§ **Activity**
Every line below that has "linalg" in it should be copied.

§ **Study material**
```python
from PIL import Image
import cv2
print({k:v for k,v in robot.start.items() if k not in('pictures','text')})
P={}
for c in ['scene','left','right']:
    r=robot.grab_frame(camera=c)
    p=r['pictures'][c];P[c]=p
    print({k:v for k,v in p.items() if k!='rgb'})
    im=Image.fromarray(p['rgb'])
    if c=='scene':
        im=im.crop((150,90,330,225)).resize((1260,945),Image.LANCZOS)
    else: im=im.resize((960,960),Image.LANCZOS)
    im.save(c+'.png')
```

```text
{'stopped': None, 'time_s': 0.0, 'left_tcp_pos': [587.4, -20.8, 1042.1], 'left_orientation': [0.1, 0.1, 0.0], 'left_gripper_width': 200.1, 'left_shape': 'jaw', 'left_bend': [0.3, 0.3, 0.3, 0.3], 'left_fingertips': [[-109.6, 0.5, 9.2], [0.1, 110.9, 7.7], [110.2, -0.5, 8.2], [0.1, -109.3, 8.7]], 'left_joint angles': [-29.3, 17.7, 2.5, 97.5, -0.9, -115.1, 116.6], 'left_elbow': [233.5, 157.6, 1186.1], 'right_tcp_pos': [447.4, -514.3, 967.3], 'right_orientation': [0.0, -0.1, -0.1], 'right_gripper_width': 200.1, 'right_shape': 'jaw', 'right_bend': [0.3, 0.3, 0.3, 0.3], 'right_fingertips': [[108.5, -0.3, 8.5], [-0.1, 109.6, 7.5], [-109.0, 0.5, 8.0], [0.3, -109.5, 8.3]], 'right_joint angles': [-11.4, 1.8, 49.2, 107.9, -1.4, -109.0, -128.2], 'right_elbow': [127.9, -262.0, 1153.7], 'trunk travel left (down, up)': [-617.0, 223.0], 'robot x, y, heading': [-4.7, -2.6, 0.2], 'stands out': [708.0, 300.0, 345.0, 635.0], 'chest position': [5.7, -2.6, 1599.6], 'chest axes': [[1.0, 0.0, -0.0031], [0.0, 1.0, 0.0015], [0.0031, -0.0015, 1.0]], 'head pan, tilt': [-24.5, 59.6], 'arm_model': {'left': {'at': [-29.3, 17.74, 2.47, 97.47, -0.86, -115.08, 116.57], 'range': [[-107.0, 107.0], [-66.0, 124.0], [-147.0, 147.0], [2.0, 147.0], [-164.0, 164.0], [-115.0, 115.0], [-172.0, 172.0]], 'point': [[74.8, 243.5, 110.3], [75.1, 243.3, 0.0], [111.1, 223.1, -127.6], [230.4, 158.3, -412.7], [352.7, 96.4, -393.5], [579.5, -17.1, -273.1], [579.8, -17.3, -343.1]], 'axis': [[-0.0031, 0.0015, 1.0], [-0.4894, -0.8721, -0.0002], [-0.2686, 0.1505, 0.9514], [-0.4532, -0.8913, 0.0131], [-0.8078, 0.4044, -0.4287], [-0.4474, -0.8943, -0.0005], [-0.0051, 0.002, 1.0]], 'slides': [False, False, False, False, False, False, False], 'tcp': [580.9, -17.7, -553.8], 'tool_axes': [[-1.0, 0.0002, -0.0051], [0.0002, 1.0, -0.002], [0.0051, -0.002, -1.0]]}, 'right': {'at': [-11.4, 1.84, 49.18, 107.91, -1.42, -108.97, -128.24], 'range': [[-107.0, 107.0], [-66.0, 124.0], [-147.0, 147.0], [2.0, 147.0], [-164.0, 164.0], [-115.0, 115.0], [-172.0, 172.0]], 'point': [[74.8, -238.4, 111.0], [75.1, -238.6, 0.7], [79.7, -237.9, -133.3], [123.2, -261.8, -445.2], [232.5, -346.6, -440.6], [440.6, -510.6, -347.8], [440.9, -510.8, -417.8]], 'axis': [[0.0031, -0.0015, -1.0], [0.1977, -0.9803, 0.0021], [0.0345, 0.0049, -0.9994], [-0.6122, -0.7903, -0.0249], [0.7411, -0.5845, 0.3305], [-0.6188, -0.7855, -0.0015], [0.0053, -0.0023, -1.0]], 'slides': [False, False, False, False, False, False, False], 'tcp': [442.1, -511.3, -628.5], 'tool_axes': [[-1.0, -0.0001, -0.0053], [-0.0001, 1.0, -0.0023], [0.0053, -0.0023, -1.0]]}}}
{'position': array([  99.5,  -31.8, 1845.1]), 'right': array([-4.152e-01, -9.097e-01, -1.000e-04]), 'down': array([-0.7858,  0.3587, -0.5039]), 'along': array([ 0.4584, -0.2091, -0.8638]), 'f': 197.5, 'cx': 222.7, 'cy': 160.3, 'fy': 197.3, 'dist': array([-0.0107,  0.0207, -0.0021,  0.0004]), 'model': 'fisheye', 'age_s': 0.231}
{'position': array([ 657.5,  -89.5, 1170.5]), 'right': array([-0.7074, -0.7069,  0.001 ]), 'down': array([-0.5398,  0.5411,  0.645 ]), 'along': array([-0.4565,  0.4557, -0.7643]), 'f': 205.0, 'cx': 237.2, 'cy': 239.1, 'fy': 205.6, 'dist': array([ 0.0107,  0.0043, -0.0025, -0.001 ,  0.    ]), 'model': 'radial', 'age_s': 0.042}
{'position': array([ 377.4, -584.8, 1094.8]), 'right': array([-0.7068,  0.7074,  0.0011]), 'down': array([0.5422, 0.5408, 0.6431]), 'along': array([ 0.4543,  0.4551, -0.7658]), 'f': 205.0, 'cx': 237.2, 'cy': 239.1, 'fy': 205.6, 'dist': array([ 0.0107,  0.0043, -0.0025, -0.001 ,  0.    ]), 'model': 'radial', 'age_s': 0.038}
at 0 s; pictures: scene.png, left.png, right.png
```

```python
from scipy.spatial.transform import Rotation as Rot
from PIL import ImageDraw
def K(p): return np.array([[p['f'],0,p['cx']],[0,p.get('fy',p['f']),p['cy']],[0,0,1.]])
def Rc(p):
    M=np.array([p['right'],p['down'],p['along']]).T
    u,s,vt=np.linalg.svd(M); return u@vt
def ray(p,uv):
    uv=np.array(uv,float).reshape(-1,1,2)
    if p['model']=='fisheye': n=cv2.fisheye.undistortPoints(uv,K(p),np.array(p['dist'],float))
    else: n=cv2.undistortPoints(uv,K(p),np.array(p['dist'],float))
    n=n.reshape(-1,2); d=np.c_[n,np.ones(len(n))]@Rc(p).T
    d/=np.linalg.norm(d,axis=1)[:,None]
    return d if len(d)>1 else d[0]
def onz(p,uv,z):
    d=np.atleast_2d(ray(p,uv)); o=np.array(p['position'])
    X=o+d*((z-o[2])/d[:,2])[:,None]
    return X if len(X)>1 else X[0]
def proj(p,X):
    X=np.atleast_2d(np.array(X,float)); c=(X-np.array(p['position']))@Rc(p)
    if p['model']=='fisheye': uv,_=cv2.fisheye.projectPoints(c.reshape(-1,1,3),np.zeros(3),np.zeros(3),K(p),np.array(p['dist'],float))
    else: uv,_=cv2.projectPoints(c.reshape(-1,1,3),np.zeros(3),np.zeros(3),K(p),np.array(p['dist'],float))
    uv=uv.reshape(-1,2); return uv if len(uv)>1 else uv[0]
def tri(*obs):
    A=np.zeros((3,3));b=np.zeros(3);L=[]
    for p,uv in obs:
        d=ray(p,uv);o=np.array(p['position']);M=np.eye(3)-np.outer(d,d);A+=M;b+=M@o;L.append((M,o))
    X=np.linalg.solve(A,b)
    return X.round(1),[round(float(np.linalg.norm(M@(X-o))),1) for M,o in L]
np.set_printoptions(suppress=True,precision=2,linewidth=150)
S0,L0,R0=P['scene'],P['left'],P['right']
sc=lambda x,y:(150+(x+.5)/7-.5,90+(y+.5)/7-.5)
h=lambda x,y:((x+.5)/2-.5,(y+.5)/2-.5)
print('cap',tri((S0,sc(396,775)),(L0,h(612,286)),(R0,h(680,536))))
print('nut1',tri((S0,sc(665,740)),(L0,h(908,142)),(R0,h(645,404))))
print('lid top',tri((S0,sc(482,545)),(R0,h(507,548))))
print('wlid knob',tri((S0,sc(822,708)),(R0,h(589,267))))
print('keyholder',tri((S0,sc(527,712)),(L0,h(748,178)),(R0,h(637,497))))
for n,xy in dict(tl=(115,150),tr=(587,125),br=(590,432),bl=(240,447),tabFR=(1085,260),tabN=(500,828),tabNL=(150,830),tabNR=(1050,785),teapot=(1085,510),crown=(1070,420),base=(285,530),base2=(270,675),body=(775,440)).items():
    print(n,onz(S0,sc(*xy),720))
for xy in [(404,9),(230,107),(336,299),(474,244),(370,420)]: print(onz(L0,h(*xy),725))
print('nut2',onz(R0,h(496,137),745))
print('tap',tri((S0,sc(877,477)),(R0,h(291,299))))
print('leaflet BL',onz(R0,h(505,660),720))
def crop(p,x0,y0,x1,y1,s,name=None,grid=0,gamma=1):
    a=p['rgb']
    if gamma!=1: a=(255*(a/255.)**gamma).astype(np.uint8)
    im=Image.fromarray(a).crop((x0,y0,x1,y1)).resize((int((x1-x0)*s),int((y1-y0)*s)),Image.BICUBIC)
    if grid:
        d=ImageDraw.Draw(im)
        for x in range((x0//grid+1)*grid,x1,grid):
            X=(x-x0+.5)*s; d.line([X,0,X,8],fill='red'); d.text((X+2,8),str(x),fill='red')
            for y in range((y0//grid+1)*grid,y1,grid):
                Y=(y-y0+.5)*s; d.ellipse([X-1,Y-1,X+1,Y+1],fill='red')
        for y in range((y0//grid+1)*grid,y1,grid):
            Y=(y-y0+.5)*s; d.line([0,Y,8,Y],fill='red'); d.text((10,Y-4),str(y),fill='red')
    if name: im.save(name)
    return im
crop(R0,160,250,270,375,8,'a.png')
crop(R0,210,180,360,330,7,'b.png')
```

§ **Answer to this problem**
    u,s,vt=np.linalg.svd(M); return u@vt
    d/=np.linalg.norm(d,axis=1)[:,None]
    X=np.linalg.solve(A,b)
    return X.round(1),[round(float(np.linalg.norm(M@(X-o))),1) for M,o in L]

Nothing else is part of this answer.